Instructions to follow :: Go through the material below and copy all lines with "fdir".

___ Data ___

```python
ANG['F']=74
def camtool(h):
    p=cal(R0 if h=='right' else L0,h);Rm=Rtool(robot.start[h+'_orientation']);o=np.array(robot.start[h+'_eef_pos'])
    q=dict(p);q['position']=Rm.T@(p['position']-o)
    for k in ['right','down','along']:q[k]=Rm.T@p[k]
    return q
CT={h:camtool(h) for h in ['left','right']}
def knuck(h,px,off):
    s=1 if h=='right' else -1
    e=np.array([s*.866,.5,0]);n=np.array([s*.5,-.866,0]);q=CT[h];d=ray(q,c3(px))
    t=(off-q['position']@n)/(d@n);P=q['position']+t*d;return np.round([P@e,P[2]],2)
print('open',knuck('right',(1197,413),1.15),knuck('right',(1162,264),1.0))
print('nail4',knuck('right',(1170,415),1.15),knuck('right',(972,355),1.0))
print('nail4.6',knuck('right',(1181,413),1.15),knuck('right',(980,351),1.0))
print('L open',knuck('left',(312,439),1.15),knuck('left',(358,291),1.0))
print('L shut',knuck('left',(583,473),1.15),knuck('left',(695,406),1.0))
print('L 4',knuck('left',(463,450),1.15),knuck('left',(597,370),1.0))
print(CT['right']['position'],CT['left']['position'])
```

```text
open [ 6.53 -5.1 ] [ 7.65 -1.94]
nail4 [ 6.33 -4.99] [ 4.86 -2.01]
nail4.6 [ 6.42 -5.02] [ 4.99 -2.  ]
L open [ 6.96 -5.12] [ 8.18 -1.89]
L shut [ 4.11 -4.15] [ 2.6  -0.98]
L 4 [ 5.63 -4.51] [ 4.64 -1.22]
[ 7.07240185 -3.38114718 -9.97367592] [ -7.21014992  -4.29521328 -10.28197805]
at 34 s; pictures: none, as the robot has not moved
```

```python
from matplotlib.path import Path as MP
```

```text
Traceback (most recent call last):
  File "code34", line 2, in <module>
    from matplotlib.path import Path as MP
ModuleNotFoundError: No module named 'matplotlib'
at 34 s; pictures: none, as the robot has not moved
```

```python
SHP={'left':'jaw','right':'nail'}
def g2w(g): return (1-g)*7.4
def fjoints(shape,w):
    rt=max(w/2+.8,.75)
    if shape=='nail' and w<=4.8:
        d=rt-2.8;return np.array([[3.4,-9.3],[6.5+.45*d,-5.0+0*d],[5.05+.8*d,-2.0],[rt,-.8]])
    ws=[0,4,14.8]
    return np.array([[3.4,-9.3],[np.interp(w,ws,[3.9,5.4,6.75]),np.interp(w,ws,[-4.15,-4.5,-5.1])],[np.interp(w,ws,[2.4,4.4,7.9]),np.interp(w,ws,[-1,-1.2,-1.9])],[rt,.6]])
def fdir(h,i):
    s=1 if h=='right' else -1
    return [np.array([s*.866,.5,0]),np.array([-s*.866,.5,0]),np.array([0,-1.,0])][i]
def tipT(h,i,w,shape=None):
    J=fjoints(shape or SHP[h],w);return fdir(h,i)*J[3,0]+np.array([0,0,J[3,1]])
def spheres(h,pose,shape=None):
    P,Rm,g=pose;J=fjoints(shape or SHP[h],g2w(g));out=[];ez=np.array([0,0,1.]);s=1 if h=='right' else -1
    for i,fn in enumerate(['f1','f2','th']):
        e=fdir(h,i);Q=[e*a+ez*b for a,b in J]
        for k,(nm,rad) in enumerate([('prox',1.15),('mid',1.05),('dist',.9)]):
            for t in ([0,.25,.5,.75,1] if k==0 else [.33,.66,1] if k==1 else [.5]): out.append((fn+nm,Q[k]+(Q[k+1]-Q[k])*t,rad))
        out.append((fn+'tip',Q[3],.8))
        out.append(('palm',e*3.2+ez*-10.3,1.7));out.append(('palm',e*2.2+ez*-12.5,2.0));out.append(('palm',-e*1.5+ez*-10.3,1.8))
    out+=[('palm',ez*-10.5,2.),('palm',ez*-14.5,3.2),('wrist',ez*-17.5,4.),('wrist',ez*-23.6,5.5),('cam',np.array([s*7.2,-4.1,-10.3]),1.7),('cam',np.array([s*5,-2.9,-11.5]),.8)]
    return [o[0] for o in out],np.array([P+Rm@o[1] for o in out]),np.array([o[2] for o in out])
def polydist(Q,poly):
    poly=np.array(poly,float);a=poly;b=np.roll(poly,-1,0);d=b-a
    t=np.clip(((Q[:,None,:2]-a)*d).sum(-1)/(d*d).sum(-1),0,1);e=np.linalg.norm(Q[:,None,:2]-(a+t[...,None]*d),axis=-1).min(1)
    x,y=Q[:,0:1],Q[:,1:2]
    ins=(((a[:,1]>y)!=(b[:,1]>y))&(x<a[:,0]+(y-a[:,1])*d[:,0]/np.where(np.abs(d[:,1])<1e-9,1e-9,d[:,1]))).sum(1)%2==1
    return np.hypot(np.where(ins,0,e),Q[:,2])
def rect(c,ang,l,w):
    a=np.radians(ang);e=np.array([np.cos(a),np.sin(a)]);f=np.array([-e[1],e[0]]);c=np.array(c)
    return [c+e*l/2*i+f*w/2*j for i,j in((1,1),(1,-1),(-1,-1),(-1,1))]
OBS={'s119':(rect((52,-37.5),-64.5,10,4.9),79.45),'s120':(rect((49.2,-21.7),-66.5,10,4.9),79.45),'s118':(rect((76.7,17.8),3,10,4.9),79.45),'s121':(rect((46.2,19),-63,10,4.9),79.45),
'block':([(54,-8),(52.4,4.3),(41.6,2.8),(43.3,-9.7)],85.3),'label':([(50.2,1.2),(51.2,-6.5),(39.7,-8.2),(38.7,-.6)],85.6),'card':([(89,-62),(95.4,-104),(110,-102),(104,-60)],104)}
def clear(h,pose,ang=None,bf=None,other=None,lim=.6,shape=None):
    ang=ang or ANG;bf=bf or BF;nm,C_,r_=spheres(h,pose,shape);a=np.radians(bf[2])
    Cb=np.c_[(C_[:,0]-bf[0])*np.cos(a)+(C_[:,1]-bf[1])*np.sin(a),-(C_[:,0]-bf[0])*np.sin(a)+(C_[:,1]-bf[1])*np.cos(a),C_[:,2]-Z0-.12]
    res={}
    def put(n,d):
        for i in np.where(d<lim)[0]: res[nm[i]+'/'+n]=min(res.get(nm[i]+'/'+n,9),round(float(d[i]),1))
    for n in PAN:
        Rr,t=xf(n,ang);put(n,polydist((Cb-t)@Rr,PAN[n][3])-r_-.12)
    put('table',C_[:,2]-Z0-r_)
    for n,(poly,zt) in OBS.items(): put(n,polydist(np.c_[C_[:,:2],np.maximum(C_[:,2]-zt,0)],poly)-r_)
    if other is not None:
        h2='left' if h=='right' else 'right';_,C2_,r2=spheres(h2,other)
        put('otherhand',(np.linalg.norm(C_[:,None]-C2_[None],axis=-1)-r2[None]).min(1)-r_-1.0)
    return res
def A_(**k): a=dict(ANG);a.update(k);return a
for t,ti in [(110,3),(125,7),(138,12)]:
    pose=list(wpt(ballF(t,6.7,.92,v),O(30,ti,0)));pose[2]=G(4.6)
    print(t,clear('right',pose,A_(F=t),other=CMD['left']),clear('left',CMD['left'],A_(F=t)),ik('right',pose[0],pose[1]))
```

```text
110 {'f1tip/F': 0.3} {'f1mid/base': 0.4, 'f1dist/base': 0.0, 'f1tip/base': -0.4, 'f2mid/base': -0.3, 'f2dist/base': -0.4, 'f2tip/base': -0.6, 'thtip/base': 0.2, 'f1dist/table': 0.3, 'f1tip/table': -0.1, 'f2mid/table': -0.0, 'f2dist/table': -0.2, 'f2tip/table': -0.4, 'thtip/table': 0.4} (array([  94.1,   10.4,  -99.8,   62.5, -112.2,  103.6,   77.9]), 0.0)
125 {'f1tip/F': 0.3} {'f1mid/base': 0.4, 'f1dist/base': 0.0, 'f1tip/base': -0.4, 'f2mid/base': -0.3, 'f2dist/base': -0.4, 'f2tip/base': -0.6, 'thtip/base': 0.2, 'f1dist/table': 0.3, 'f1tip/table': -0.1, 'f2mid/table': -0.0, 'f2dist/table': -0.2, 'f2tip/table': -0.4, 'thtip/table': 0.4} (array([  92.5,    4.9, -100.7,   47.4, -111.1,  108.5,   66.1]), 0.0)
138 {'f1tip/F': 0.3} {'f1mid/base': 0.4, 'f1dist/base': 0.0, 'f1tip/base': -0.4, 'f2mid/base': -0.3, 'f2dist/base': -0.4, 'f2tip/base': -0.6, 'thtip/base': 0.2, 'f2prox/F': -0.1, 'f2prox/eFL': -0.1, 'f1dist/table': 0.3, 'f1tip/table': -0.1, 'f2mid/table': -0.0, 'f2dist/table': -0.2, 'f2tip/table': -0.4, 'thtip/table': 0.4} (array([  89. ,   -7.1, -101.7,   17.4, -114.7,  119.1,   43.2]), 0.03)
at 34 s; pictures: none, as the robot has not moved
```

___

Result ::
def fdir(h,i):
    J=fjoints(shape or SHP[h],w);return fdir(h,i)*J[3,0]+np.array([0,0,J[3,1]])
        e=fdir(h,i);Q=[e*a+ez*b for a,b in J]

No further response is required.